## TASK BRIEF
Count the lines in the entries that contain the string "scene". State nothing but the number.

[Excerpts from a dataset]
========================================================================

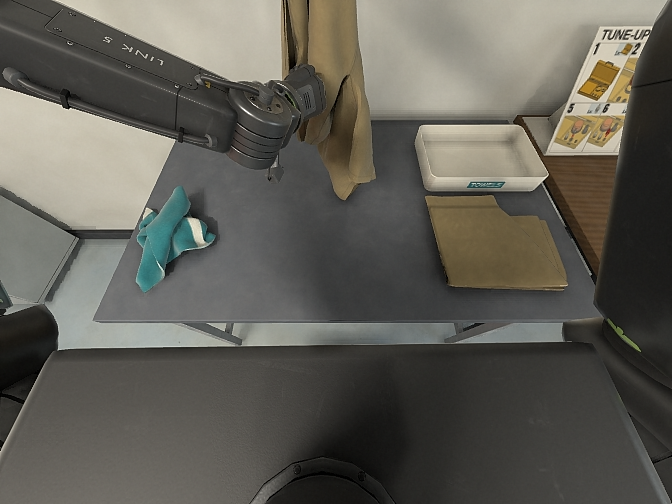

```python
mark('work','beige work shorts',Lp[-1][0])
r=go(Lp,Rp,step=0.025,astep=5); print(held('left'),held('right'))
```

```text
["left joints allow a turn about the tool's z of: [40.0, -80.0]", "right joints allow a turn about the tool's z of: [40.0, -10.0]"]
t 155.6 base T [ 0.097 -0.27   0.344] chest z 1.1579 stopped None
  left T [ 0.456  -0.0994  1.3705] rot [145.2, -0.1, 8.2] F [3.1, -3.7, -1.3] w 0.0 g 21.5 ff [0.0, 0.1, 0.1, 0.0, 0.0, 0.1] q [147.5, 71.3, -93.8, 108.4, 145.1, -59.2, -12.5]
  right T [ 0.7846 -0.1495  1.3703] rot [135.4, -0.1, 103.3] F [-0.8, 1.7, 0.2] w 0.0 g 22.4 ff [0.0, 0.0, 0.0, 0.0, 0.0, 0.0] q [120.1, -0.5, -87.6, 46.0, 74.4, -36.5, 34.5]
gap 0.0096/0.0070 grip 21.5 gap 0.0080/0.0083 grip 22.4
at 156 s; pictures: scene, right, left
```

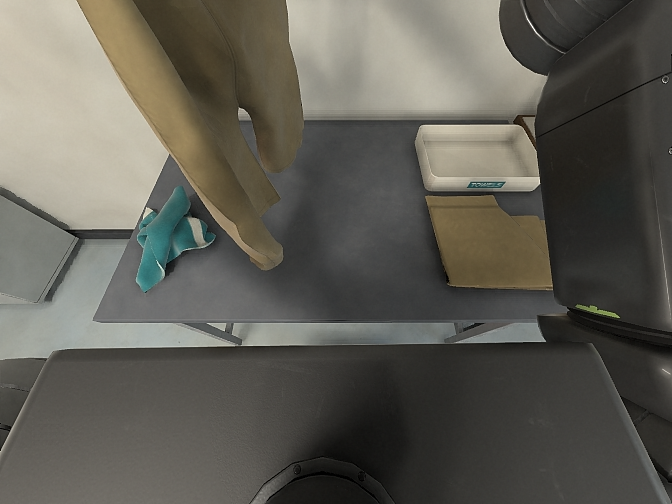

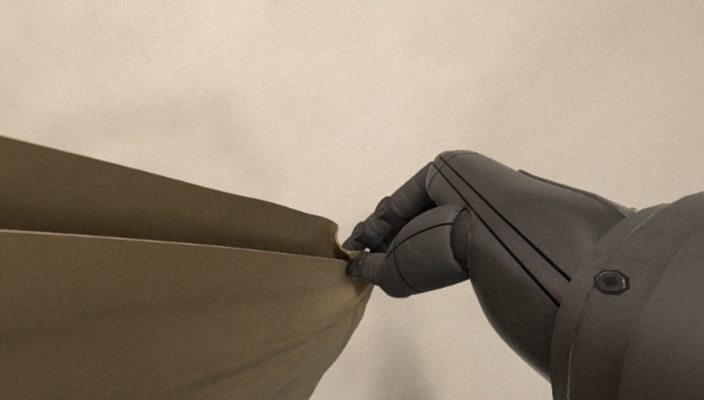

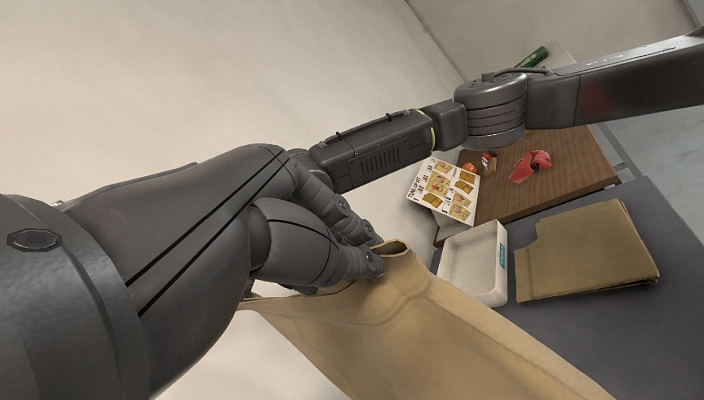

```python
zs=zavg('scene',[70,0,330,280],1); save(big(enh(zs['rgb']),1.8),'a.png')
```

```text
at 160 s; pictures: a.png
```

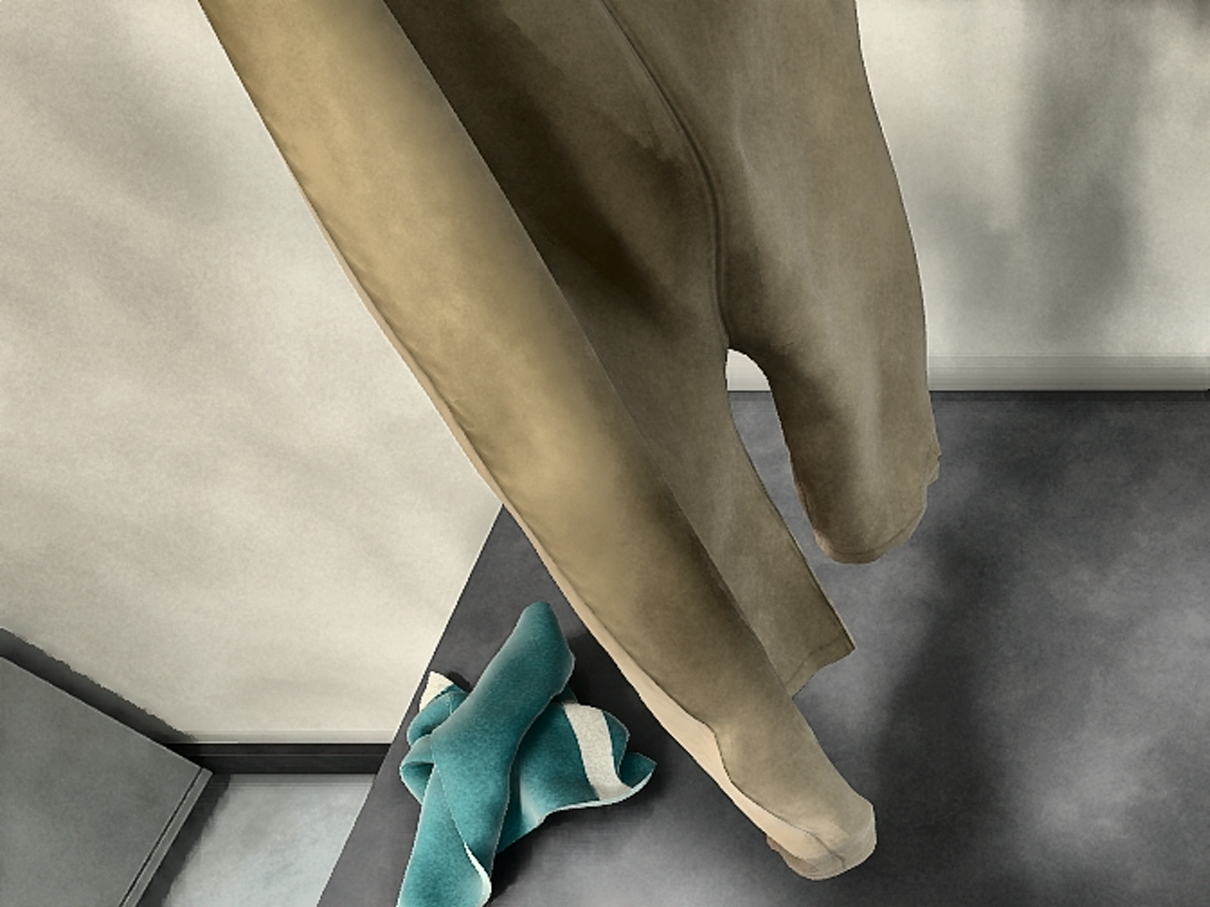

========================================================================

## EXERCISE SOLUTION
2